Inclusive Standards, Inclusive Futures: Advancing Gender Equality through Global Cooperation

News item cover image

International Women’s Day is a moment to recognise progress toward gender equality, but also to reflect on the systems that continue to shape opportunity, safety, and participation worldwide. Among the least visible of these systems are standards: the shared rules that enable trade, technology, public services, and everyday products. Far from being purely technical, standards function as essential infrastructure for economic development, trust, and innovation across societies (World Development Report 2025).

Many technical specifications have historically been designed in male-dominated contexts and based on male bodies, experiences, and working conditions. As a result, equipment, workplaces, and even safety measures may not adequately reflect women’s needs, sometimes creating health and safety risks (HesaMag 31, When ‘neutral’ standards put women at risk).
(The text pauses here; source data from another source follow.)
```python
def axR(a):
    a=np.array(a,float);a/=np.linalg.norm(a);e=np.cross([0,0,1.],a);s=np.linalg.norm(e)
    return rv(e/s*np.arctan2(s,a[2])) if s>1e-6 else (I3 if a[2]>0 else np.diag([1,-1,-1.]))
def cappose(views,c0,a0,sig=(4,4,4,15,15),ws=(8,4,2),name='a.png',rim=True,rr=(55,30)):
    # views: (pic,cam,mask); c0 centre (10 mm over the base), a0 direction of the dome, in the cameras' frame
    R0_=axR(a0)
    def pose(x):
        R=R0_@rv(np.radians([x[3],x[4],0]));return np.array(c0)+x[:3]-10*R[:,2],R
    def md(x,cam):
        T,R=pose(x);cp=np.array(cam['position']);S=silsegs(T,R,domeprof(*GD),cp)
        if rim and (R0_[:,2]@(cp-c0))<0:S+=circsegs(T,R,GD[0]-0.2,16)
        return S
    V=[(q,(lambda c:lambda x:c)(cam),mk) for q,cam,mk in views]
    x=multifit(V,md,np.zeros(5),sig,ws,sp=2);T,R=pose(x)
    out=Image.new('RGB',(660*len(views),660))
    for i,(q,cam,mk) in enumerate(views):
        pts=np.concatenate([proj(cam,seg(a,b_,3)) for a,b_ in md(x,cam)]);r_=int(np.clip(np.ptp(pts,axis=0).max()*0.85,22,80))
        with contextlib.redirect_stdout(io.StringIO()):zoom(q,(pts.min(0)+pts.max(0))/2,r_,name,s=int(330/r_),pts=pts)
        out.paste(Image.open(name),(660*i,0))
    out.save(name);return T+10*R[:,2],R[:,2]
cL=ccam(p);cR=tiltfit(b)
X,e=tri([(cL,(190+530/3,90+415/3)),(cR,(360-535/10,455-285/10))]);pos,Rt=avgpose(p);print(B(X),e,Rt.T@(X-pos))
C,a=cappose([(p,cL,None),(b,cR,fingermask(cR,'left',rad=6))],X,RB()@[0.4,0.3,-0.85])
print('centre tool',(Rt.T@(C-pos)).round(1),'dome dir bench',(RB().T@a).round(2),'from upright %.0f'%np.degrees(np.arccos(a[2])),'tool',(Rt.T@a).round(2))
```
Addressing these gaps requires gender-responsive standards: approaches that integrate gender perspectives, promote balanced participation in standards development, include gender inclusive language, and use appropriate data to ensure outcomes benefit everyone. These efforts contribute directly to achieving Sustainable Development Goal 5 on gender equality while strengthening inclusive and sustainable growth (UN Declaration on Gender-Responsive Standards and Standards Development).

A gender-responsive approach recognises that standards can have different impacts depending on gender and therefore requires explicit consideration of physical differences, social roles, and user experiences to ensure fair outcomes for all. Importantly, gender-responsiveness is not automatic. A balanced composition of experts does not by itself guarantee inclusive results. It requires awareness, expertise, appropriate methodologies, and the use of representative data (CEN and CENELEC).

The objective should therefore not only be improving technical content; it is equally about strengthening the capacity of institutions and experts to apply these approaches effectively. Women, young people, and stakeholders from low- and middle-income countries, remain under-represented in international standards development. Limited participation reduces the diversity of expertise developing standards and constrains the ability of countries and communities to benefit from standards-driven innovation, trade, and governance. In the worst cases, underrepresentation or biases may even cause harm.

This is where international cooperation and capacity building become decisive. Effective engagement in global standardisation depends on strong national standards bodies, skilled experts, and well-functioning quality infrastructure, capacities that are often still developing in parts of low- and middle-income countries. Strengthening these foundations enables broader participation in international rule-setting and helps ensure that standards support equitable economic opportunities, safer working conditions, and inclusive technological progress.

InDiCo-Global, including the three European Standards Organisations – CEN, CENELEC and ETSI – highlights the importance of embedding gender equality within this broader effort. By supporting capacity building in partner regions, the project works with national standards bodies, local researchers, and innovation communities to expand knowledge, foster inclusive participation, and strengthen connections to international standardisation processes. Empowering diverse experts to contribute to standards development is essential to ensuring global standards reflect real societal needs and enable sustainable development pathways.

Inclusive participation in standardisation is particularly critical as the world navigates digital transformation, climate action, and evolving global value chains. Standards in these areas will shape future economies and societies; ensuring that women and under-represented groups help design them is therefore both a matter of equality and a prerequisite for resilient, widely shared progress.

Advancing equality through technical standards is not a symbolic gesture. It is a practical pathway toward safer workplaces, stronger economies, and more inclusive innovation systems. Through cooperation, knowledge exchange, and capacity building, InDiCo-Global contributes to a future in which international standards are shaped by – and work for – everyone.

The message is clear: inclusive standards are a foundation for inclusive development and a common objective for the EU and its partners globally.